A soft touch of hands. Passion.
A kiss. Love. Devotion. Forever.
And ever.
And ever.
 
Rafi’s face betrayed nothing. But silently, he answered her: I’m sorry.
 
Sala ran through the streets, tears running down her face, sobs escaping from her throat. Why? Why oh why? It wasn’t fair. She didn’t deserve this heartache. What had she ever done wrong?
Sala fell to the ground, grazing her knees, her arms, the side of her face. But she didn’t care. She didn’t even care that people had seen her fall, were still watching her. She wrenched at her tunic, pulling, her fingers digging into her palms, pulling. She let out a bloodcurdling wail and clawed at the ground beneath her, skinning her fingers. She lay on her side, drawing her knees to her chest and wept, cried, howled.
Pain.
So much pain.
“Why Rafi?” she moaned. “I loved you.”
 
When her tears were spent, Sal brushed herself off, wiped away the wetness on her face, got up and left, leaving a wake of startled people behind her.
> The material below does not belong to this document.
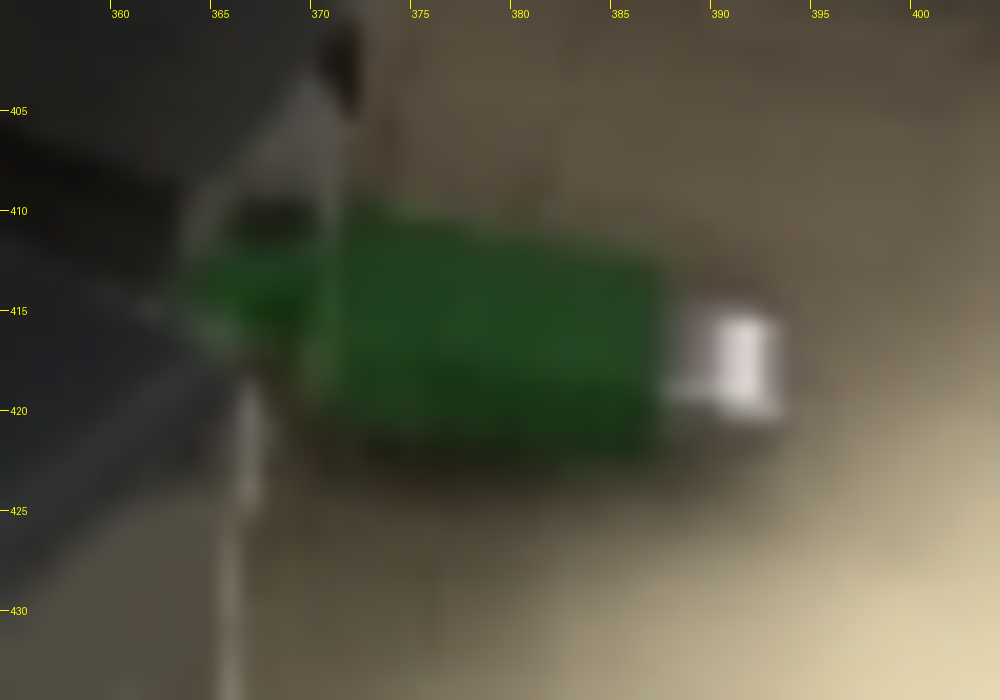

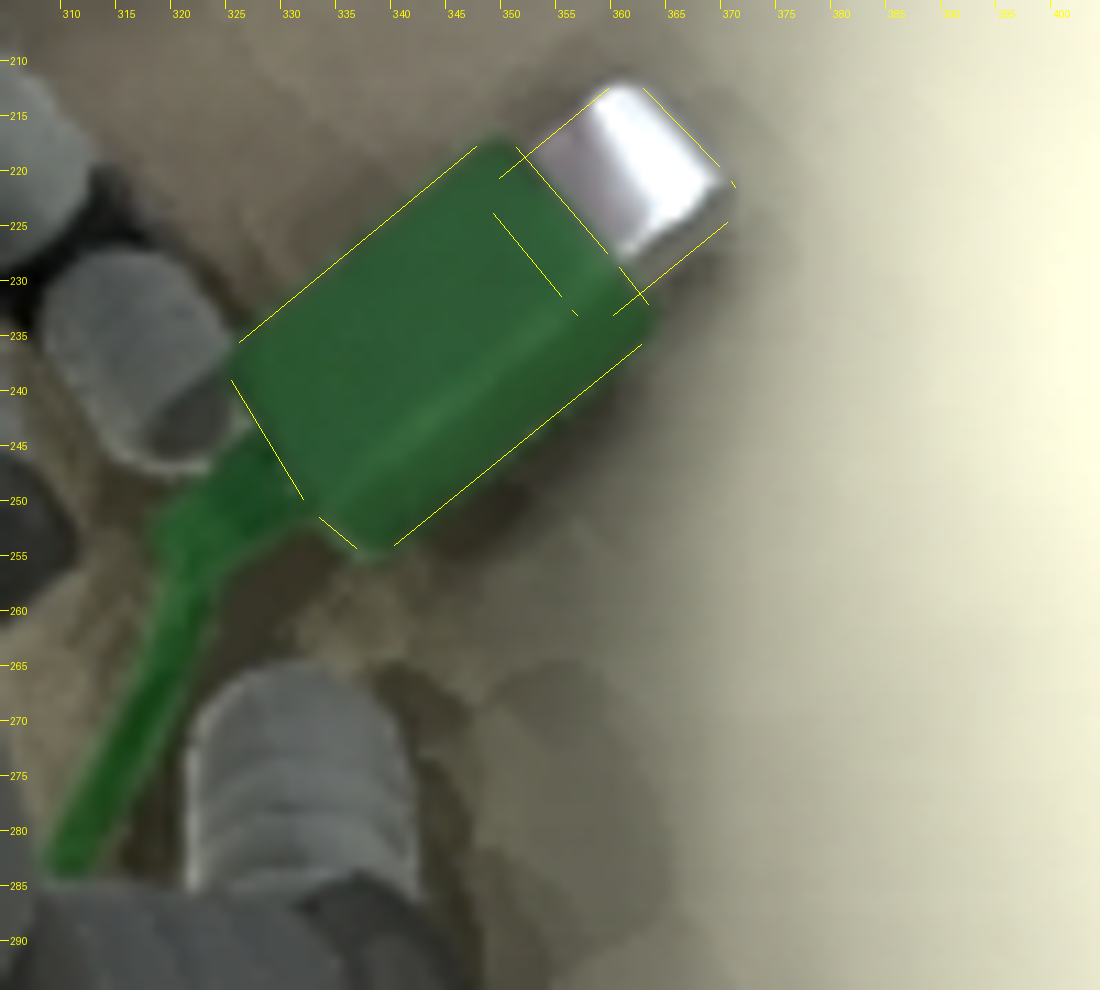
She arrived at the stables a little while later, after having jumped the wall of the estate to avoid cheerful Esam at the gate. She kept her head low, lest anyone see her ripped skin and clothes, and her blotchy face, and immediately went to her stall. Vuk was not there, probably off finding food, but Inas gave her a tired wag of her tail from the corner. Sala went to pet her but didn’t even get to kneel down before Najim was shouting at her.
“Sala! There you are!” he rasped, breathing heavy, sweat pouring down his face. “I’ve been looking for you everywhere.”
“You told me to leave the stables,” Sala said. “Remember?”
“Never mind that,” he said. “Get yourself washed and changed.”
Sala was startled. “Why?” she asked, raising an eyebrow.
“Why?” Najim said, flustered. “Why? I’ll tell you why! The Kasir wants to see you.”